Department of Clinical-Psychological Intervention, Freie Universität Berlin, Berlin, Germany.
Psychother Psychosom. 2018;87(1):32-45. doi: 10.1159/000481515. Epub 2018 Jan 6.
Even though there is an increasing number of studies on the efficacy of Internet-based interventions (IBI) for depression, experimental trials on the benefits of added guidance by clinicians are scarce and inconsistent. This study compared the efficacy of semistandardized feedback provided by psychologists with fully standardized feedback in IBI.

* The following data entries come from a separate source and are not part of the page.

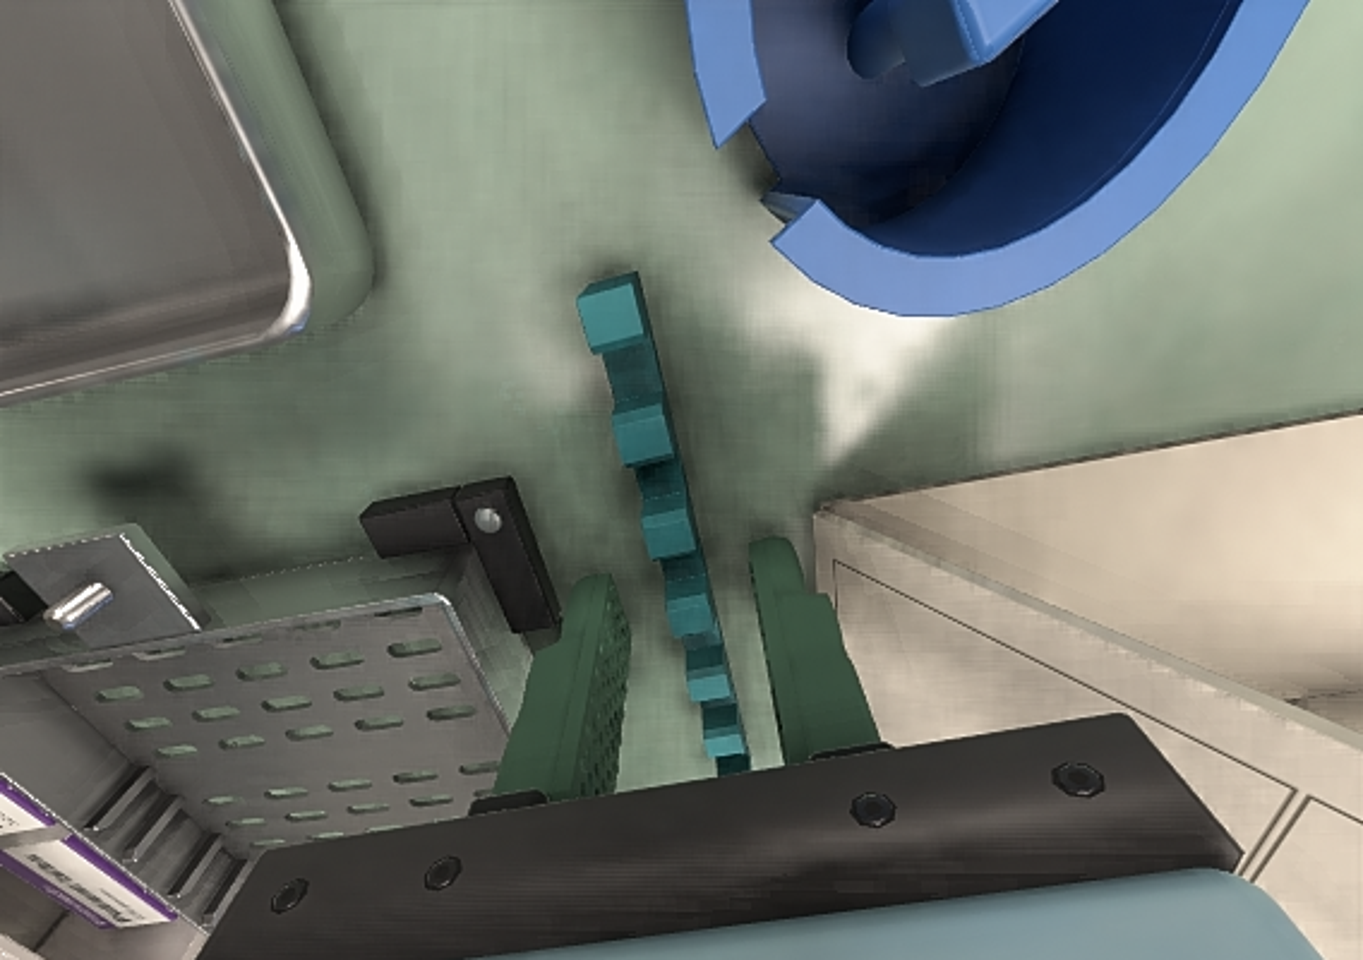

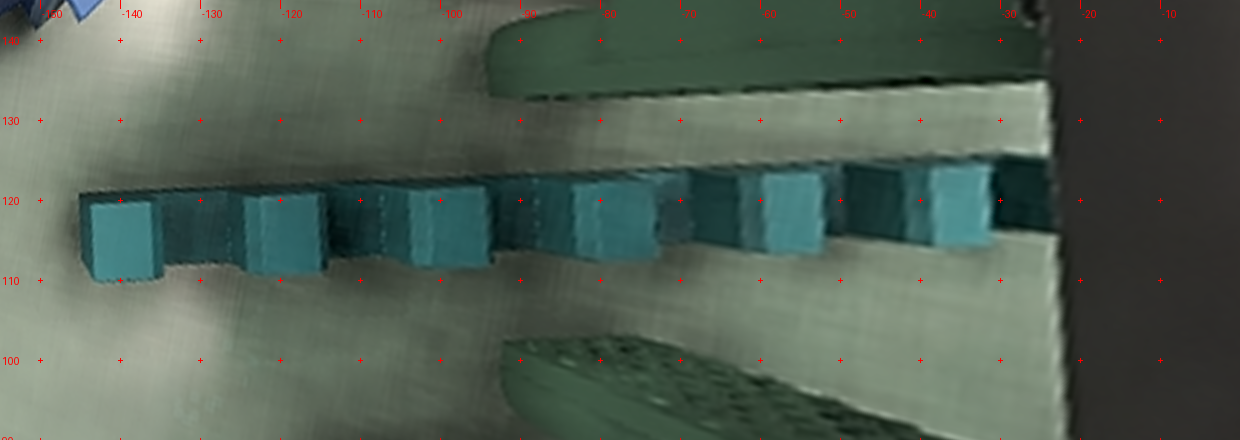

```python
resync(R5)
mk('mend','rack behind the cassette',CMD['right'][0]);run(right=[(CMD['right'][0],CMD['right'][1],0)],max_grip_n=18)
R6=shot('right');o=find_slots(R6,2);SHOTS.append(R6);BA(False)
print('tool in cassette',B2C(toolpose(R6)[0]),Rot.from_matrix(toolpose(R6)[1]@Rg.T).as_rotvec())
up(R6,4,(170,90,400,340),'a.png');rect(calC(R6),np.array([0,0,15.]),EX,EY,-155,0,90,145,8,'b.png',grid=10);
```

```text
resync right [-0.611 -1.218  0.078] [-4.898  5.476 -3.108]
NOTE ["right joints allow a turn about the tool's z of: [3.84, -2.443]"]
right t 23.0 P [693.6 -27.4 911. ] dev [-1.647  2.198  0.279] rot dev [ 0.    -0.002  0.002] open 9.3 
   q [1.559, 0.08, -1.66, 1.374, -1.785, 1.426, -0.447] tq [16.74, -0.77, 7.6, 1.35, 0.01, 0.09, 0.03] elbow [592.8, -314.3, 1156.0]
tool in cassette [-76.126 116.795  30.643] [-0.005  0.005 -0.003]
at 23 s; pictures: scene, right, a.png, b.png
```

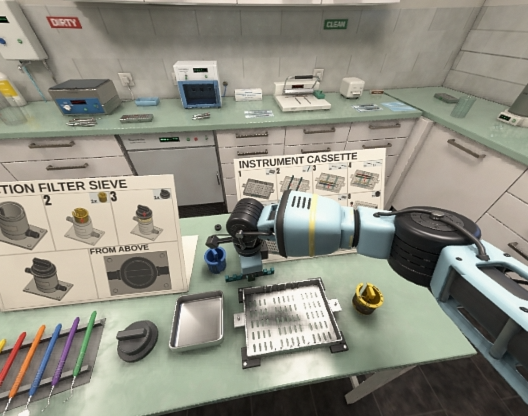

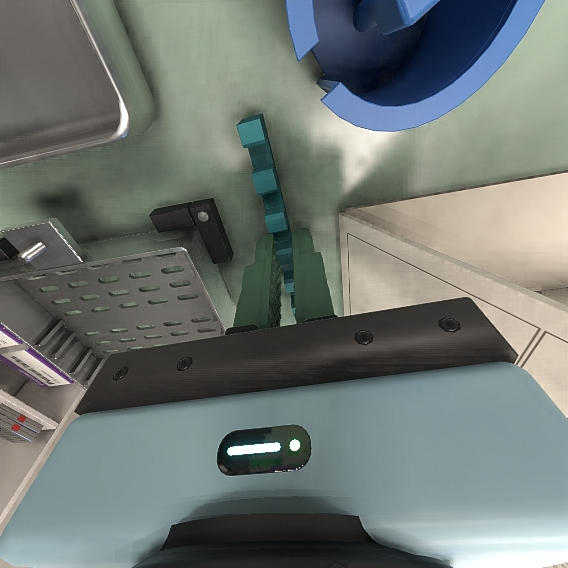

Participants with mild-to-moderate depression (n = 1,089, 66% female) from the client pool of a health insurance company participated in a cognitive-behavioral IBI targeting depression over 6 weeks. Individuals were randomized to weekly semistandardized e-mail feedback from psychologists (individual counseling; IC) or to automated, standardized feedback where a psychologist could be contacted on demand (CoD). The contents and tasks were identical across conditions. The primary outcome was depression; secondary outcomes included anxiety, rumination, and well-being. Outcomes were assessed before and after the intervention and 3, 6, and 12 months later. Changes in outcomes were evaluated using latent change score modeling.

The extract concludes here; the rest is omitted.